Start a fresh Codex session to use the updated skill.

## See what ran

```sh
codex-auto-compute status
codex-auto-compute tui
```

`tui` opens a read-only, automatically refreshing terminal screen. Use up/down to choose a session, left/right to inspect worker phases, `r` to refresh, and `q` to quit. Run it in a terminal beside Codex CLI; Codex's own chat screen cannot embed another terminal application. `status` prints the latest recorded session when you need plain output. Both commands support `--ledger /path/to/ledger.jsonl` for a disposable fixture.

## Model and telemetry changes

```sh
codex-auto-compute doctor
codex-auto-compute refresh
```

The TUI checks the live Codex model catalog on launch and every five minutes, and labels the age of its ledger. `doctor` reports missing models or effort settings. `refresh` preserves valid pins, selects a successor only when the catalog clearly identifies the same role, runs a small direct CLI smoke check for each new pin, backs up managed files, then updates only those pins. It refuses edited agent files and separate main-model overrides. New custom-agent pins remain explicitly **unverified** until a fresh worker phase confirms runtime metadata; restart Codex after a refresh. A catalog with no clear successor blocks routing instead of guessing. New model releases do not automatically replace working pins.

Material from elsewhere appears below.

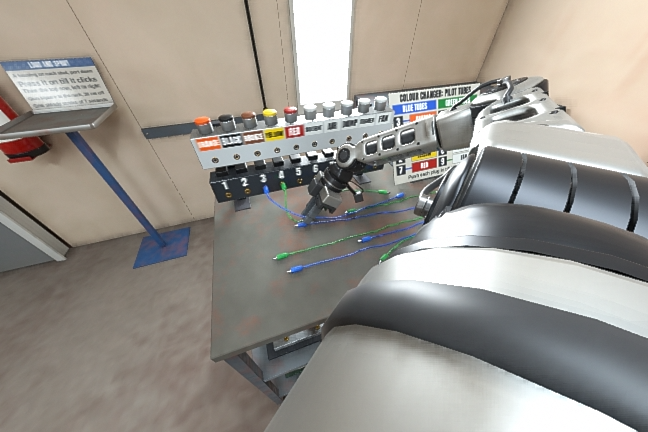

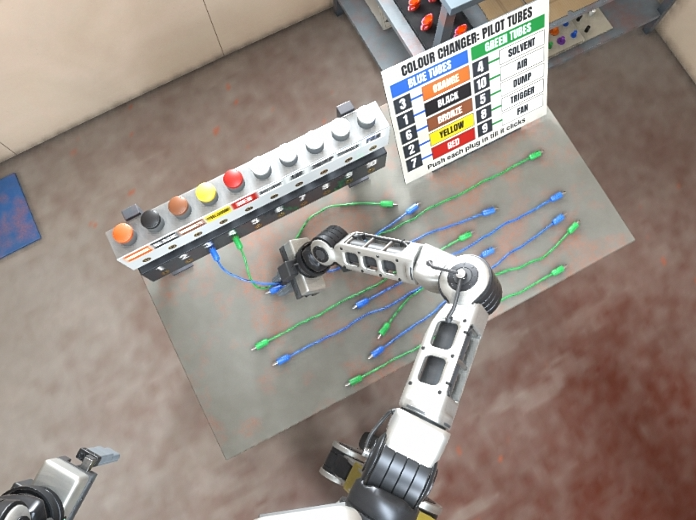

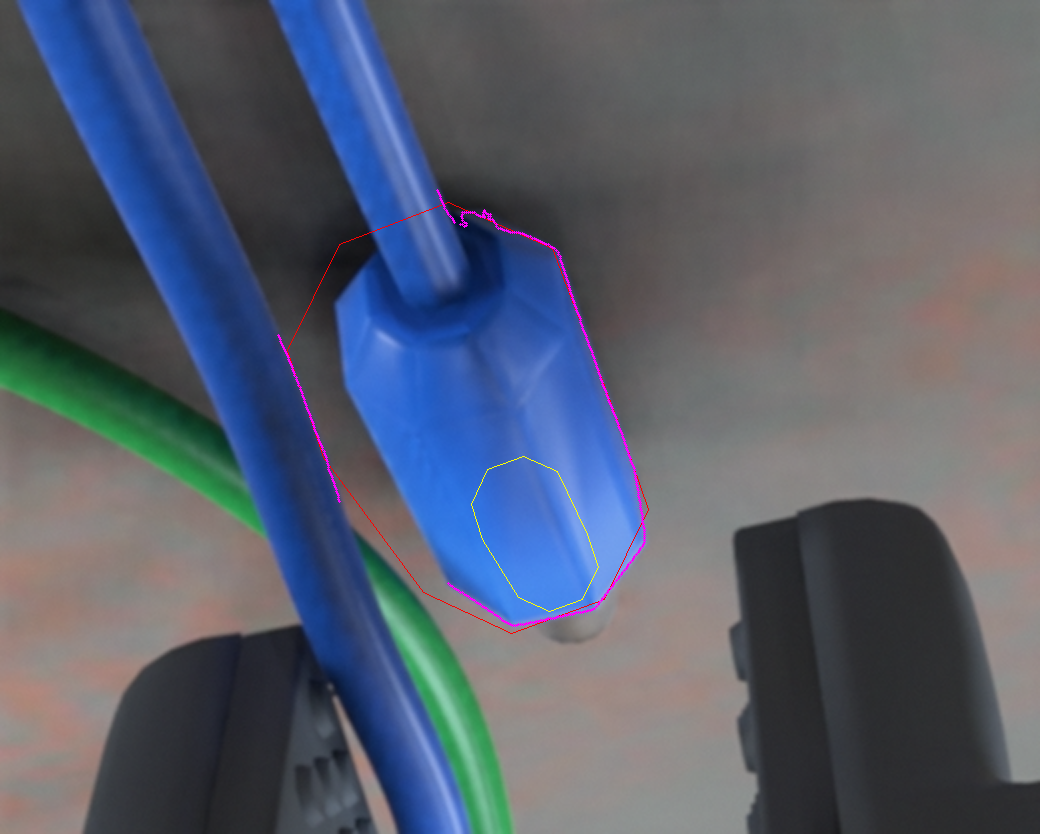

The coordinator skill instructs Codex to run the catalog check before its first worker launch in a fresh session and invoke `refresh` when a pin has disappeared. This is instruction-driven, so `doctor` is also available as a deterministic CLI check. A changed pin is used only in a new session. The refresh probe verifies the **observed** direct CLI model and effort from Codex's runtime record; the subsequent custom-agent invocation still needs its own runtime match.

This handles routine name changes without a hardcoded model-version list. It cannot guarantee compatibility with an undocumented future catalog or hook schema. Missing runtime telemetry is reported as unknown, and old ledger entries are labeled historical rather than live.

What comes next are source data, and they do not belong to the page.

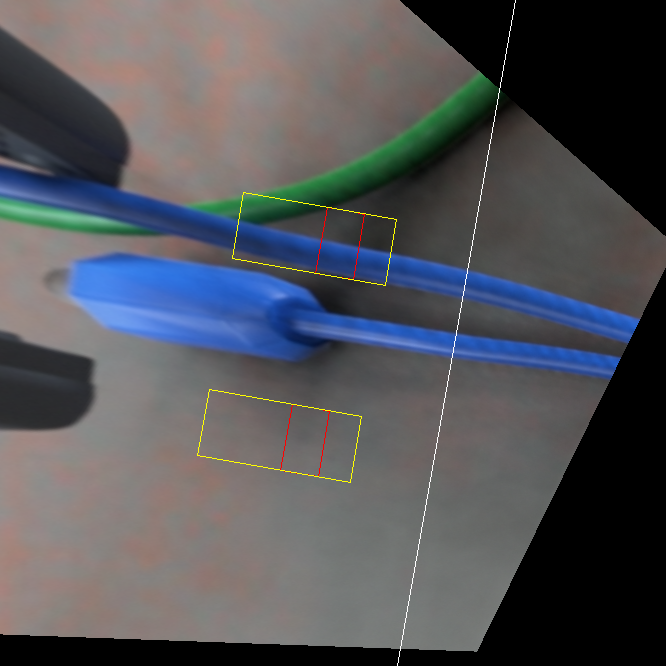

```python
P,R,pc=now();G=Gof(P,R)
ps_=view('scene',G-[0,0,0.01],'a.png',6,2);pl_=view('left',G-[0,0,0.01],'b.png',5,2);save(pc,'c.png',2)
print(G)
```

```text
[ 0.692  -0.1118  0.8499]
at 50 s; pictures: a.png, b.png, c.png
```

The views show requested or observed model and effort, objective check labels, available token totals, and clear unknowns. The main chat's token total includes worker usage; do not add it to worker totals. The ledger is local at `~/.codex/auto-compute/ledger/ledger.jsonl` and excludes raw task text.

Codex rollout record structure is not a stable public API. Verify after Codex updates. Hook coverage is best effort, and this package has not been tested on another user's machine. The source is available under the MIT license.